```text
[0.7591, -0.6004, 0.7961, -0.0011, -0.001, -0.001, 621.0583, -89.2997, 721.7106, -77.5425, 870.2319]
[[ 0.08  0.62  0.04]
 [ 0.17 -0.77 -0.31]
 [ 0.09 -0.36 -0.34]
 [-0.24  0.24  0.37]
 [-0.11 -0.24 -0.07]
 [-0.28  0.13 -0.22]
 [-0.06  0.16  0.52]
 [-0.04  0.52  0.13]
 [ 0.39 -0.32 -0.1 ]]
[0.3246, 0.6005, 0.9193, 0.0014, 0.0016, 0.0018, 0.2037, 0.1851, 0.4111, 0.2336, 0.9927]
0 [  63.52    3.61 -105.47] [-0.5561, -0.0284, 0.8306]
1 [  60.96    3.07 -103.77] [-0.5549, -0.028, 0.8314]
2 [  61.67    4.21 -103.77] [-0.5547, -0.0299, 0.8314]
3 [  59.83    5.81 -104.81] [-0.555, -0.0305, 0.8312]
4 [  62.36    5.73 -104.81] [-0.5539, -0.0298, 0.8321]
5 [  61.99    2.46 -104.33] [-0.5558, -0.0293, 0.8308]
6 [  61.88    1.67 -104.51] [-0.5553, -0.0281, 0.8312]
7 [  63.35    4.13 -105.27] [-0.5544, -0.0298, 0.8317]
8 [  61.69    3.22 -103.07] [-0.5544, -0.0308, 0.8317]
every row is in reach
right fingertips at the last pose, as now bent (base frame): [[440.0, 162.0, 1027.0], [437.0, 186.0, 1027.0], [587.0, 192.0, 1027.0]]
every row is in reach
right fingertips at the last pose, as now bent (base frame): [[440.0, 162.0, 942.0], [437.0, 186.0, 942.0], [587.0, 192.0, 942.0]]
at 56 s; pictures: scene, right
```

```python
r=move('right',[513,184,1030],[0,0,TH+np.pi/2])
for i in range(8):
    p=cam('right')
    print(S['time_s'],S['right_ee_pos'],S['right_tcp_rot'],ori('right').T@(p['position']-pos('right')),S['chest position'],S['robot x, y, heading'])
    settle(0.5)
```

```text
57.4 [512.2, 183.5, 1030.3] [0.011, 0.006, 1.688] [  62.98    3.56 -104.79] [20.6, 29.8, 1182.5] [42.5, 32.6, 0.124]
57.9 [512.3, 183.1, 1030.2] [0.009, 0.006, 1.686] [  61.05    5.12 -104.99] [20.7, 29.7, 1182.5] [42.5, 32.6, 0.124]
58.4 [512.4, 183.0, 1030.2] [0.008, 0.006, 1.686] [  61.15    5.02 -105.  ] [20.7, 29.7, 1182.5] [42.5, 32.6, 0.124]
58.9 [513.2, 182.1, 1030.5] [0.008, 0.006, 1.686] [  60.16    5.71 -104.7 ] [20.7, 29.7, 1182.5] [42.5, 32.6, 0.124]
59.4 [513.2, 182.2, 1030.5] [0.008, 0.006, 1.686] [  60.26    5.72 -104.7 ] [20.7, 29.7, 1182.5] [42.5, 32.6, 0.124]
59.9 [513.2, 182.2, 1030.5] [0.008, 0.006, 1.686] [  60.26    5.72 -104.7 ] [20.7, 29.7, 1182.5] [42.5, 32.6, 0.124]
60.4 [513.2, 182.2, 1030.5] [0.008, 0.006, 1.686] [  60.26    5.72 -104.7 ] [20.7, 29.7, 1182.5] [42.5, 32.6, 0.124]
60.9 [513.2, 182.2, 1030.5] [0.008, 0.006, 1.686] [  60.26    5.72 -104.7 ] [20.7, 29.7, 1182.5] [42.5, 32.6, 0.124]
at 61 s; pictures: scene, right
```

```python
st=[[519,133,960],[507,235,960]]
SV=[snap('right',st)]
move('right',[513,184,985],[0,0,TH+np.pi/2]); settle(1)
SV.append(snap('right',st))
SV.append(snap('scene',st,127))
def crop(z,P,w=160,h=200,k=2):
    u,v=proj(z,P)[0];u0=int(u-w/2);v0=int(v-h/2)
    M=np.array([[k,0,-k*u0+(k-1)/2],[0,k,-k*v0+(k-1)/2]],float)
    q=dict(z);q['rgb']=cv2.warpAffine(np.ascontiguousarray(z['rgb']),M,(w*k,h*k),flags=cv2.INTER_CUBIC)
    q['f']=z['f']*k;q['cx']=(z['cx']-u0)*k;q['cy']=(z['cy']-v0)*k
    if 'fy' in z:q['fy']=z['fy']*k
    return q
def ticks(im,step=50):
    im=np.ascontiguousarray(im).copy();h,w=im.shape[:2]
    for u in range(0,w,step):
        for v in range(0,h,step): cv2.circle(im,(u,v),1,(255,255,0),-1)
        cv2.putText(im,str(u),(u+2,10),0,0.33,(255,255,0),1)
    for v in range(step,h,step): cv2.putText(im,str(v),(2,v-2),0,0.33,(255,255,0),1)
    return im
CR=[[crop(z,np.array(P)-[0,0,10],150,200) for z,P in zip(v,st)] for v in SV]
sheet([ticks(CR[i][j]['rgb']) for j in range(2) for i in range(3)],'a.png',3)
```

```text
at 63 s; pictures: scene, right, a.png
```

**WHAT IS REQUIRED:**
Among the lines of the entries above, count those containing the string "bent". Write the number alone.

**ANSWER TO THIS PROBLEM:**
2